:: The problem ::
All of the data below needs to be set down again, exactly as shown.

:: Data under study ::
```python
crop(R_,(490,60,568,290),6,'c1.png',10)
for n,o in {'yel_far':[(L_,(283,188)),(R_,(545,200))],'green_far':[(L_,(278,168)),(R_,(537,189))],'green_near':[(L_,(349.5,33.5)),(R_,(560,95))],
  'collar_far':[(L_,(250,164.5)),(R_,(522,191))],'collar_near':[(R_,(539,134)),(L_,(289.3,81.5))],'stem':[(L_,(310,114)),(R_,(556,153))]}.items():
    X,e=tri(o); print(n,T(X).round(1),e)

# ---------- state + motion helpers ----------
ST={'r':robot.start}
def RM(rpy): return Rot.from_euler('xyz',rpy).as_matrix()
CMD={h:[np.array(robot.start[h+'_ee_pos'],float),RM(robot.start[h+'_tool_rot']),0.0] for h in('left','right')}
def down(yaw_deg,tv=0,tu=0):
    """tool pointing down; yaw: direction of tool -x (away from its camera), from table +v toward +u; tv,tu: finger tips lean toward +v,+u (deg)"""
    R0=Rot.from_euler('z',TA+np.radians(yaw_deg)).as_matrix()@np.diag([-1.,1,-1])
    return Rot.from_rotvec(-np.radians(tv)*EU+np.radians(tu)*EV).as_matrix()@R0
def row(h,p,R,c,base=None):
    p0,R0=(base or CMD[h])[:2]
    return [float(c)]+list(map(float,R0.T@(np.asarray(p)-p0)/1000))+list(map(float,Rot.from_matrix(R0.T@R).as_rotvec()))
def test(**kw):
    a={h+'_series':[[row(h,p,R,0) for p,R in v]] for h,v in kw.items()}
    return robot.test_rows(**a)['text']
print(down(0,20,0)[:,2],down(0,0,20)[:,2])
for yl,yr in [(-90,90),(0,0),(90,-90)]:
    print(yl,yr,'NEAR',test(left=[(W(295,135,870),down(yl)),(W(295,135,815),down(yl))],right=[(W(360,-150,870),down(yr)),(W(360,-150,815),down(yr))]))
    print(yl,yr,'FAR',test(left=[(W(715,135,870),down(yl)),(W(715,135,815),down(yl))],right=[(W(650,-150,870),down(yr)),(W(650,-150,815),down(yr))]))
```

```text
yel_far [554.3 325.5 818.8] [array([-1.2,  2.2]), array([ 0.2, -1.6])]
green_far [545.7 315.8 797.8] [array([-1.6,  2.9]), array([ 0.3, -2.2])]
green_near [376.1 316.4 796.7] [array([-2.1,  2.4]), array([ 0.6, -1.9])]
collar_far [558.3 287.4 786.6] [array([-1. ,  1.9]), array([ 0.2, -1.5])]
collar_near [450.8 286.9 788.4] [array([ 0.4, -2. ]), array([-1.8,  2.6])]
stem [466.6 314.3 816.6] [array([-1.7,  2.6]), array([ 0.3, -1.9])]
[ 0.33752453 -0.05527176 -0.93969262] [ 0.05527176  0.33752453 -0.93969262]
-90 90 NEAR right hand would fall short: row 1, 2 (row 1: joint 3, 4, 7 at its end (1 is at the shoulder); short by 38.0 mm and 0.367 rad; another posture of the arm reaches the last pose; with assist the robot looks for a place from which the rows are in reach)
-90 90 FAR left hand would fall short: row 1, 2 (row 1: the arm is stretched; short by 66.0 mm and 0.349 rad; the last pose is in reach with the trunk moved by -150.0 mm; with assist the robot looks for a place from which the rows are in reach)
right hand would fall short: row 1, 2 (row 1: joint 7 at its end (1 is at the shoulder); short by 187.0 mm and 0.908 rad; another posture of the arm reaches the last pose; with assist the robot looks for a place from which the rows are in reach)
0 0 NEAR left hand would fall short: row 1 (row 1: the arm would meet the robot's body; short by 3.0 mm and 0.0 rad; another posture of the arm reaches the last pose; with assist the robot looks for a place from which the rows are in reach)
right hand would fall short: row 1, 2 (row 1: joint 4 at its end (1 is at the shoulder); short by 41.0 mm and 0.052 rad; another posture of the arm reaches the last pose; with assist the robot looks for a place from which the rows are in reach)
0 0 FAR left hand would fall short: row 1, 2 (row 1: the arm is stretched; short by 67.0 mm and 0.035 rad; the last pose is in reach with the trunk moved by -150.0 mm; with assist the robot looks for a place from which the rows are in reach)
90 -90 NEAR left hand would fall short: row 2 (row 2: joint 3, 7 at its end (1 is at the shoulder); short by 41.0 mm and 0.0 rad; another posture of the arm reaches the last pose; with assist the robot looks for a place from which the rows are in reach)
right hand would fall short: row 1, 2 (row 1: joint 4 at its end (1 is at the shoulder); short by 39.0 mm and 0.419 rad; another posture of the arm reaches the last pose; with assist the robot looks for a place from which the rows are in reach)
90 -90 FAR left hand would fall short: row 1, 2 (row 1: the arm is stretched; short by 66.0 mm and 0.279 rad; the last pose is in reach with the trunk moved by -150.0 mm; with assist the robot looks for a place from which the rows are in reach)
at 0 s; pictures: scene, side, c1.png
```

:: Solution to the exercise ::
```python
crop(R_,(490,60,568,290),6,'c1.png',10)
for n,o in {'yel_far':[(L_,(283,188)),(R_,(545,200))],'green_far':[(L_,(278,168)),(R_,(537,189))],'green_near':[(L_,(349.5,33.5)),(R_,(560,95))],
  'collar_far':[(L_,(250,164.5)),(R_,(522,191))],'collar_near':[(R_,(539,134)),(L_,(289.3,81.5))],'stem':[(L_,(310,114)),(R_,(556,153))]}.items():
    X,e=tri(o); print(n,T(X).round(1),e)

# ---------- state + motion helpers ----------
ST={'r':robot.start}
def RM(rpy): return Rot.from_euler('xyz',rpy).as_matrix()
CMD={h:[np.array(robot.start[h+'_ee_pos'],float),RM(robot.start[h+'_tool_rot']),0.0] for h in('left','right')}
def down(yaw_deg,tv=0,tu=0):
    """tool pointing down; yaw: direction of tool -x (away from its camera), from table +v toward +u; tv,tu: finger tips lean toward +v,+u (deg)"""
    R0=Rot.from_euler('z',TA+np.radians(yaw_deg)).as_matrix()@np.diag([-1.,1,-1])
    return Rot.from_rotvec(-np.radians(tv)*EU+np.radians(tu)*EV).as_matrix()@R0
def row(h,p,R,c,base=None):
    p0,R0=(base or CMD[h])[:2]
    return [float(c)]+list(map(float,R0.T@(np.asarray(p)-p0)/1000))+list(map(float,Rot.from_matrix(R0.T@R).as_rotvec()))
def test(**kw):
    a={h+'_series':[[row(h,p,R,0) for p,R in v]] for h,v in kw.items()}
    return robot.test_rows(**a)['text']
print(down(0,20,0)[:,2],down(0,0,20)[:,2])
for yl,yr in [(-90,90),(0,0),(90,-90)]:
    print(yl,yr,'NEAR',test(left=[(W(295,135,870),down(yl)),(W(295,135,815),down(yl))],right=[(W(360,-150,870),down(yr)),(W(360,-150,815),down(yr))]))
    print(yl,yr,'FAR',test(left=[(W(715,135,870),down(yl)),(W(715,135,815),down(yl))],right=[(W(650,-150,870),down(yr)),(W(650,-150,815),down(yr))]))
```

```text
yel_far [554.3 325.5 818.8] [array([-1.2,  2.2]), array([ 0.2, -1.6])]
green_far [545.7 315.8 797.8] [array([-1.6,  2.9]), array([ 0.3, -2.2])]
green_near [376.1 316.4 796.7] [array([-2.1,  2.4]), array([ 0.6, -1.9])]
collar_far [558.3 287.4 786.6] [array([-1. ,  1.9]), array([ 0.2, -1.5])]
collar_near [450.8 286.9 788.4] [array([ 0.4, -2. ]), array([-1.8,  2.6])]
stem [466.6 314.3 816.6] [array([-1.7,  2.6]), array([ 0.3, -1.9])]
[ 0.33752453 -0.05527176 -0.93969262] [ 0.05527176  0.33752453 -0.93969262]
-90 90 NEAR right hand would fall short: row 1, 2 (row 1: joint 3, 4, 7 at its end (1 is at the shoulder); short by 38.0 mm and 0.367 rad; another posture of the arm reaches the last pose; with assist the robot looks for a place from which the rows are in reach)
-90 90 FAR left hand would fall short: row 1, 2 (row 1: the arm is stretched; short by 66.0 mm and 0.349 rad; the last pose is in reach with the trunk moved by -150.0 mm; with assist the robot looks for a place from which the rows are in reach)
right hand would fall short: row 1, 2 (row 1: joint 7 at its end (1 is at the shoulder); short by 187.0 mm and 0.908 rad; another posture of the arm reaches the last pose; with assist the robot looks for a place from which the rows are in reach)
0 0 NEAR left hand would fall short: row 1 (row 1: the arm would meet the robot's body; short by 3.0 mm and 0.0 rad; another posture of the arm reaches the last pose; with assist the robot looks for a place from which the rows are in reach)
right hand would fall short: row 1, 2 (row 1: joint 4 at its end (1 is at the shoulder); short by 41.0 mm and 0.052 rad; another posture of the arm reaches the last pose; with assist the robot looks for a place from which the rows are in reach)
0 0 FAR left hand would fall short: row 1, 2 (row 1: the arm is stretched; short by 67.0 mm and 0.035 rad; the last pose is in reach with the trunk moved by -150.0 mm; with assist the robot looks for a place from which the rows are in reach)
90 -90 NEAR left hand would fall short: row 2 (row 2: joint 3, 7 at its end (1 is at the shoulder); short by 41.0 mm and 0.0 rad; another posture of the arm reaches the last pose; with assist the robot looks for a place from which the rows are in reach)
right hand would fall short: row 1, 2 (row 1: joint 4 at its end (1 is at the shoulder); short by 39.0 mm and 0.419 rad; another posture of the arm reaches the last pose; with assist the robot looks for a place from which the rows are in reach)
90 -90 FAR left hand would fall short: row 1, 2 (row 1: the arm is stretched; short by 66.0 mm and 0.279 rad; the last pose is in reach with the trunk moved by -150.0 mm; with assist the robot looks for a place from which the rows are in reach)
at 0 s; pictures: scene, side, c1.png
```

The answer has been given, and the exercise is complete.